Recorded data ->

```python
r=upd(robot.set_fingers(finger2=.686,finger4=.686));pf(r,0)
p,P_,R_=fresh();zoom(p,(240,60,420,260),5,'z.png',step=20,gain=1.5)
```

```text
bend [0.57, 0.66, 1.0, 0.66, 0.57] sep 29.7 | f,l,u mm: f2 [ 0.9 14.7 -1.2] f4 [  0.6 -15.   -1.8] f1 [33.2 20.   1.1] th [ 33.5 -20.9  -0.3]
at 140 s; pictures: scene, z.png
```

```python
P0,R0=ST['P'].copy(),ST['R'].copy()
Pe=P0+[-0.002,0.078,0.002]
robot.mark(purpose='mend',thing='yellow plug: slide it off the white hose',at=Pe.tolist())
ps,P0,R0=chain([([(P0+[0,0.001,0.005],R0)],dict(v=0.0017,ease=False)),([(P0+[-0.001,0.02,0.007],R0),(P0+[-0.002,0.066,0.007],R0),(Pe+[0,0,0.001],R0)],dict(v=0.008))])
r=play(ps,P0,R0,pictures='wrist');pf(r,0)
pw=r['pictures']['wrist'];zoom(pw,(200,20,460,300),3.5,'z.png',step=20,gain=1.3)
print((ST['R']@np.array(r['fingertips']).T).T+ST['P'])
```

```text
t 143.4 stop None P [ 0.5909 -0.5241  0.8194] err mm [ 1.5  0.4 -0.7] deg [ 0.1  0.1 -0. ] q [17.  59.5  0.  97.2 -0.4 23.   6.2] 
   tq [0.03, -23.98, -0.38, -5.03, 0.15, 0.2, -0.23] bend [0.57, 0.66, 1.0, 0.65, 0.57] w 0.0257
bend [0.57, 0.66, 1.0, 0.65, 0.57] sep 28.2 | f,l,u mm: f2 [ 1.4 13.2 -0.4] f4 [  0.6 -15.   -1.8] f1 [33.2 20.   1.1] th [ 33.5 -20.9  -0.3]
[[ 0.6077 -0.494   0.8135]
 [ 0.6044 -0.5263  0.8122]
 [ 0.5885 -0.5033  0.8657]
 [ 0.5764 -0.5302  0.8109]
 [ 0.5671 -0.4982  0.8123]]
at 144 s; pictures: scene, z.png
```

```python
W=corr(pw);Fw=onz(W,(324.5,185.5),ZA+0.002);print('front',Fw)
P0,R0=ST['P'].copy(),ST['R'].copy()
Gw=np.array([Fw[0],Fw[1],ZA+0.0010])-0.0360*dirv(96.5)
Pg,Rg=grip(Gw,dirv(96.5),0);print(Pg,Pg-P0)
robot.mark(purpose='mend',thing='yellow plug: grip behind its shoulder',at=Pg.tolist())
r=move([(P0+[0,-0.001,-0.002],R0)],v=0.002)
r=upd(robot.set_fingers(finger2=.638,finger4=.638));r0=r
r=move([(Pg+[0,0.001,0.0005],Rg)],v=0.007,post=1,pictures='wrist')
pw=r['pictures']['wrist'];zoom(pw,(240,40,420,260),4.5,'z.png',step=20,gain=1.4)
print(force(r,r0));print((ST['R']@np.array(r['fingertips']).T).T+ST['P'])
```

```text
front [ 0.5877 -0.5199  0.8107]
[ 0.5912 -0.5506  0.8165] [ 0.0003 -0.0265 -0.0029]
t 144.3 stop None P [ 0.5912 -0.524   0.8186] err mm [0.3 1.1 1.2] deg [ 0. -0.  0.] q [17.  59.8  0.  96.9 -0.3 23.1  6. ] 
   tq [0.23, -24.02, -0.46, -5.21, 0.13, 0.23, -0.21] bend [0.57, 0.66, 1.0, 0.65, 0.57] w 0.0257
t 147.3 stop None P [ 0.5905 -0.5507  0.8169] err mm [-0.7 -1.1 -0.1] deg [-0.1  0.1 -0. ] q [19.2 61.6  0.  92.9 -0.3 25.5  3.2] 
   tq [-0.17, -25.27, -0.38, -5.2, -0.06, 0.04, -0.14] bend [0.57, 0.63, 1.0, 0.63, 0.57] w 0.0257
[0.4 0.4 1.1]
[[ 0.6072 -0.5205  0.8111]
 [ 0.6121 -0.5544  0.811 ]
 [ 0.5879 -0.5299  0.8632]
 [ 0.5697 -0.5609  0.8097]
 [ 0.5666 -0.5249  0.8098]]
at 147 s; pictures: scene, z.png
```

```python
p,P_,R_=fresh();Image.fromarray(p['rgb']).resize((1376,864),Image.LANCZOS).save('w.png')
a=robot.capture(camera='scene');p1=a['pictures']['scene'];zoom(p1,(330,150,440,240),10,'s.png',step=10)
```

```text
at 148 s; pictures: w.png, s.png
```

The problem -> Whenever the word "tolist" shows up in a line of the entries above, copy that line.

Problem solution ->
robot.mark(purpose='mend',thing='yellow plug: slide it off the white hose',at=Pe.tolist())
robot.mark(purpose='mend',thing='yellow plug: grip behind its shoulder',at=Pg.tolist())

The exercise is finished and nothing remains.